Anonymous posted on Tuesday, April 01, 2003 - 6:10 pm
I have three annual assessments of two variables for husbands and wives from 71 couples: ratings of frequency of child problems (h8t-h10t for husbands and w8t-w10t for wives)and parenting satisfaction (h8psat-h10psat for husbands and w8psat-w10psat for wives). There are missing data. Because I know that there is no growth for either variable, I want to examine the intra- and cross-parent relation between averaged parenting satisfaction and averaged ratings of child problems for each parent over the 3 assessments. I want errors for husbands' ratings of child problems and wives' ratings of child problems to correlate. Here is my MPLUS syntax:
USEVARIABLES ARE h8t-h10t h8psat-h10psat w8t-w10t w8psat-w10psat; MISSING ARE ALL (-99); ANALYSIS: TYPE = MISSING H1; ITERATIONS=5000; H1ITERATIONS=5000; MODEL: hit BY h8t-h10t@1; hipsat BY h8psat-h10psat@1; wit BY w8t-w10t@1; wipsat BY w8psat-w10psat@1; hit ON hipsat wipsat; wit ON hipsat wipsat;
Here is selected output: Chi-Square Test of Model Fit
Value 101.594 Degrees of Freedom 56 P-Value 0.0002
Chi-Square Test of Model Fit for the Baseline Model
Value 383.150 Degrees of Freedom 66 P-Value 0.0000
My question involves the stated 56 degrees of freedom for the chi-square test of model fit. There are 12 observed scores, giving (12x13)/2 = 78 parameters. The output says I have 34 free parameters, and the tech1 output confirms this:
I would think this model would give me 78-34=44 degrees of freedom, but I get 56 df. P. 36 of the manual says that MEANSTRUCTURE is included by default in MISSING analyses. Am I correct in assuming that the discrepancy between the reported 56 df and the expected 44 df is that the intercept parameters (NU 1-12) are not really included as parameters?

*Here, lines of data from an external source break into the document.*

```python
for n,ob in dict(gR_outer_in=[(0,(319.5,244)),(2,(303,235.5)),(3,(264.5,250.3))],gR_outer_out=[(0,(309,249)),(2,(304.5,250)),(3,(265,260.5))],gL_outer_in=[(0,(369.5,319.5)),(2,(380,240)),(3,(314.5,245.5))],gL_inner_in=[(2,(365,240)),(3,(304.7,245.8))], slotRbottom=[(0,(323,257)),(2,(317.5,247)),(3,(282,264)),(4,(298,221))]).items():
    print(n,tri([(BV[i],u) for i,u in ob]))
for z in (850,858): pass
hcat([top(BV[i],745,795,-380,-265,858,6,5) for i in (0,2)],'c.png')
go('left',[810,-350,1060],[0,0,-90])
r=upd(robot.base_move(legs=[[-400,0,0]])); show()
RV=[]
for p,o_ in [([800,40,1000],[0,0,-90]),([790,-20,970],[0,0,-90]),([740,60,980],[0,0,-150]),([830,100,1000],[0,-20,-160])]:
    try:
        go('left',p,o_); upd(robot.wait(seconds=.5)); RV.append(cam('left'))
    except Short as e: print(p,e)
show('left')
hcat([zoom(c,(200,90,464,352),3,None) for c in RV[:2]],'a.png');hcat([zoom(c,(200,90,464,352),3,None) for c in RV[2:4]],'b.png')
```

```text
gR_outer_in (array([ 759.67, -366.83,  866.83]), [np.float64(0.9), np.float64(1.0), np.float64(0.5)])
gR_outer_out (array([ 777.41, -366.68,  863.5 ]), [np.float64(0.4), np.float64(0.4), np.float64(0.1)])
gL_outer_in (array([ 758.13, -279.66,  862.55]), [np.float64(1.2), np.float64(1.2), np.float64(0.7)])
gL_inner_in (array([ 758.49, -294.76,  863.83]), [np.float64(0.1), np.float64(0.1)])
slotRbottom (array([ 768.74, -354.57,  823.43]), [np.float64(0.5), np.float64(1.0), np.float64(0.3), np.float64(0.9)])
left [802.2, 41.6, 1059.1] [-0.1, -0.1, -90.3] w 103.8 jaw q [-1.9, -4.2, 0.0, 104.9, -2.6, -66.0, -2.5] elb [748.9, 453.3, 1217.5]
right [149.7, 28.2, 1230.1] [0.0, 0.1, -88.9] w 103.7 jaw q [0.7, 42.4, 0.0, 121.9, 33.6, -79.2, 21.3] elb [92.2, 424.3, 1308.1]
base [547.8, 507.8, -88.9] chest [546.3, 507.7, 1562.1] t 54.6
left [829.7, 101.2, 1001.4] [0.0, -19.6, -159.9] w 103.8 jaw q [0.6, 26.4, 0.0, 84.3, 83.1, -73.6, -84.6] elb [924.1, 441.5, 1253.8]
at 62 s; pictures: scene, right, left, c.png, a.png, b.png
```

I ran the problem in LISREL 8.53 and get nearly identical results with 56 df and no intercept parameters.
The means are both part of your sample statistics and also part of your estimates. Note that there are twelve free parameters in the nu matrix. So your sample statistis are 78 + 12 = 90 - 34 = 56. If you ran the problem without means, you would have 78 - 22 = 56. Please let me know if this does not answer your question.
Anonymous posted on Wednesday, April 02, 2003 - 5:32 pm
I can easily get the analysis I want (without means) by dropping the TYPE=MISSING entry in the ANALYSIS section. How can I use the MISSING option and run the problem without means? I have tried setting the intercepts and means of the latent variables to 0, get the identification of the estimated parameters I want, but the estimates themselves are off. Is this a scaling issue?
You cannot run the MISSING analysis without means. Means are required for this estimation. However, having unstructured means as part of the model does not affect the results. These means are estimated as the sample values. You can try this out without missing to show yourself. Fixing the means to zero is not correct.
Anonymous posted on Wednesday, April 02, 2003 - 9:27 pm
Thank you. I now see that the structure of the output from Mplus and LISREL differs because Mplus requires the means for estimation. Parameter estimates themselves are nearly identical in the two programs.